Ayakkabının içi sabahı sızdırıyor. Tarlabaşı’nın arka sokaklarından gelen o keskin, ıslak rutubet çıplak bileklerime değiyor. Topuktaki yanma, Kasımpaşa’nın yokuşunu tırmanırken, sırtımdaki o eski okul çantasıyla birlikte ağırlaşıyor. Gece, soba yanmadı. Kulaksız’daki evimizin incecik duvarlarından sızan soğuk, yorganın altına kadar giriyor. Ocağın kara deliğinde, annemin Tezgahçılar’dan getirdiği nemli odun parçaları, zayıf alevlerle cızırdıyor.

Ayakkabımın içine buruşuk bir CimBOM poşeti sıkıştırıyorum. İnce bir yalan bu; kalın bir gerçeği örtemiyor. Çamur içindeki kundura su alıyor. Hayat gibi; yamalı, eksik. Annem susuyor. Mutfaktaki eski radyodan yükselen hüzünlü türkü, yüzündeki çizgilerde yankılanıyor. Kelimeler zenginlerin çocukları için. Bizim içinse boğazda düğümlenen, yutulamayan bir ağırlık. İçimizde susturulamayan bir ağıt.

Babam, oturma odasıyla yatak odasını ayıran o soluk tül perdenin ardında bir siluet. Duvara yaslanmış. Gözleri, tavandaki çatlaklara ilişmiş. Nefesi duyulmuyor. Omuzları çökmüş. Haliç’in tüm kiri, pası onun sırtına yüklenmiş gibi. Yatağı duvar dibindeki o eski divan. Hastalık gibi bir zamana gömülmüş. Her dakika uzuyor, derinleşiyor, ağrıyor.

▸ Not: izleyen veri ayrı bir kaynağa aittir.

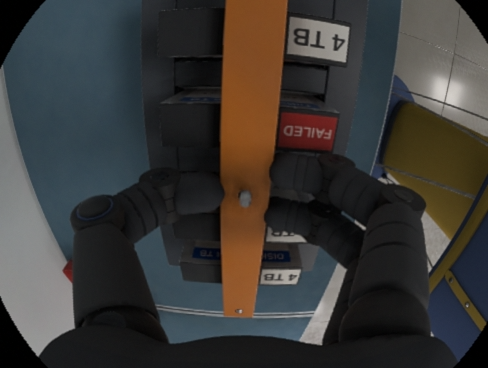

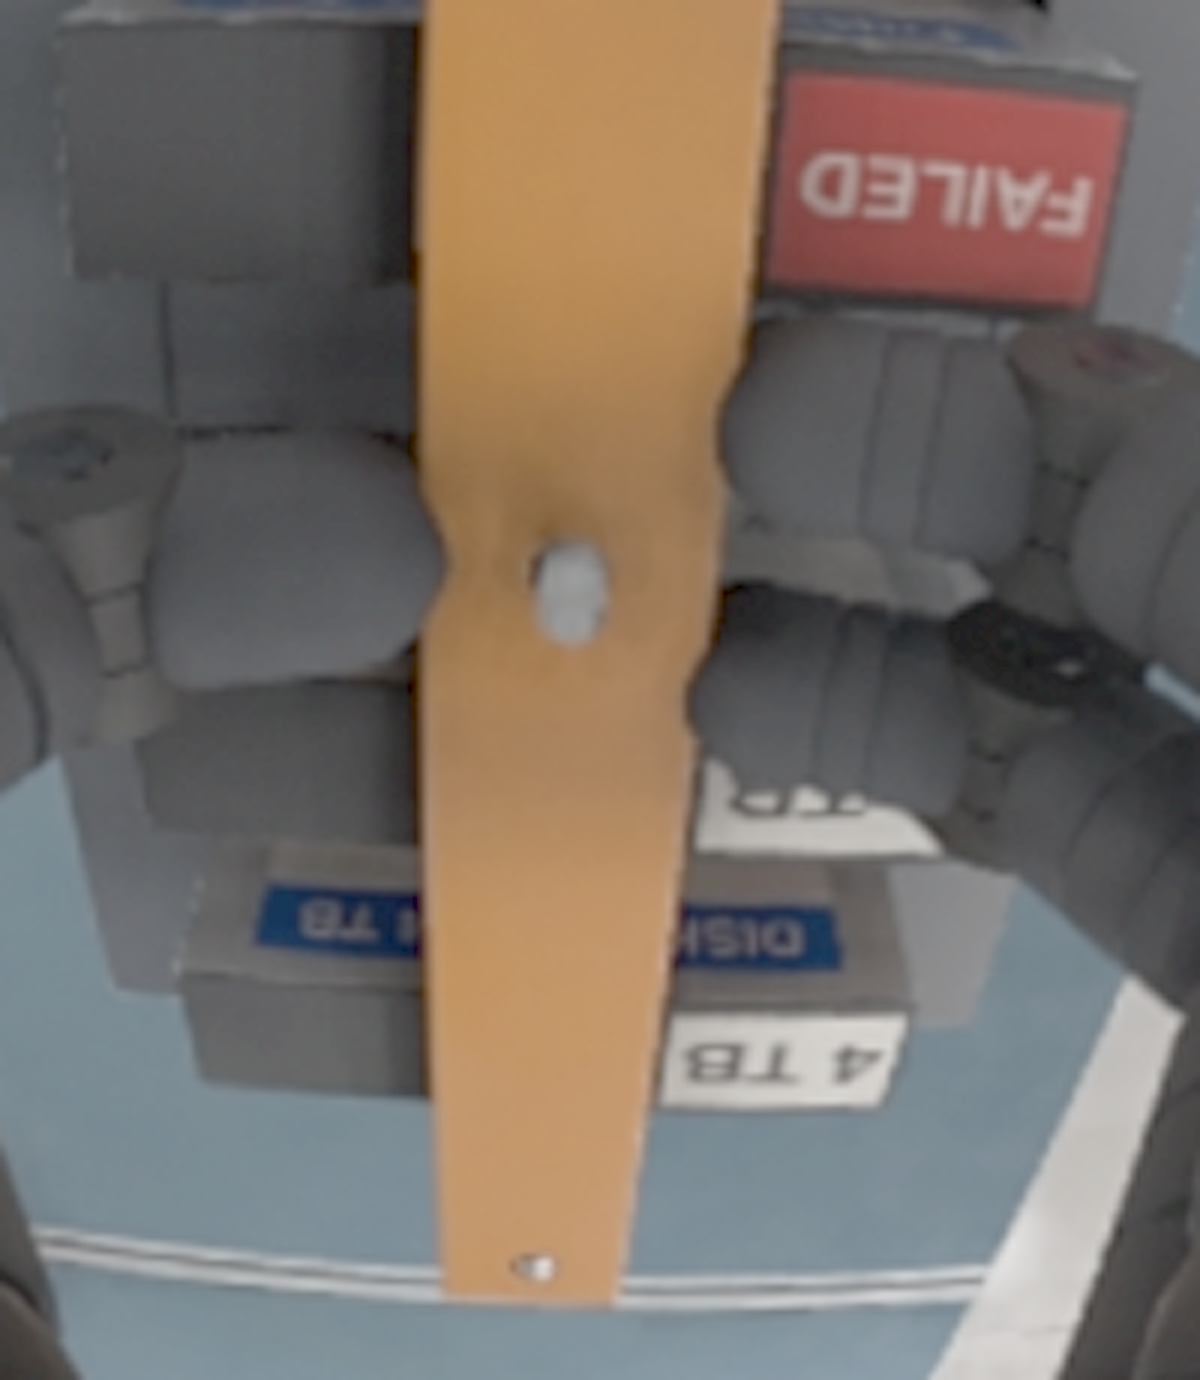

“Şantiye” dedikleri yer, İkitelli’nin ucunda. Gürültülü, tozlu bir cehennem. Makineler uğulduyor, gökyüzünü kurşun gibi duman örtüyor. Tozlu pantolonu, yırtık iş çizmesi hâlâ balkon demirinde. Rüzgârda savruluyor. Bizim yoksulluğumuzun, yarım kalmışlığımızın bayrağı gibi. O günden beri sessiz. Ruhu uzaklarda, geri gelmeyen bir seferde. Balkondaki çamaşır ipi gibi sarkmış. Üzerine asılan birkaç parça, Haliç’in bulanık suyuna yansıyan umut kırıntıları gibi. Duvar sarı. Takvim Temmuz’da. Zaman, Kapalıçarşı’nın çıkmaz sokakları gibi dolanıyor, çıkışsız.

Ben…Yusuf.  Çoğu kez yarım yamalak çıkıyor sesin adımı her sorduklarında. On iki yaşındayım ama yirmilik bir yorgunluğun içindeyim. Tarlabaşı’nın dar sokakları çocukluğu erken tüketiyor. Okul bahçesindeki top sesleri artık birer hatıra. Tahtadaki adım çoktan silindi. Merter’in tekstil atölyelerinde iplik tozu, kumaş kokusu ve tespih gibi dönen emirler aldı yerini. “Çırak” diyorlar bana. Oysa çoğu zaman yalnızca “çekil.” Omuzlarımda koca bir kent var. Ben, Beyoğlu’nun kalabalığında görünmeyen bir hiçim.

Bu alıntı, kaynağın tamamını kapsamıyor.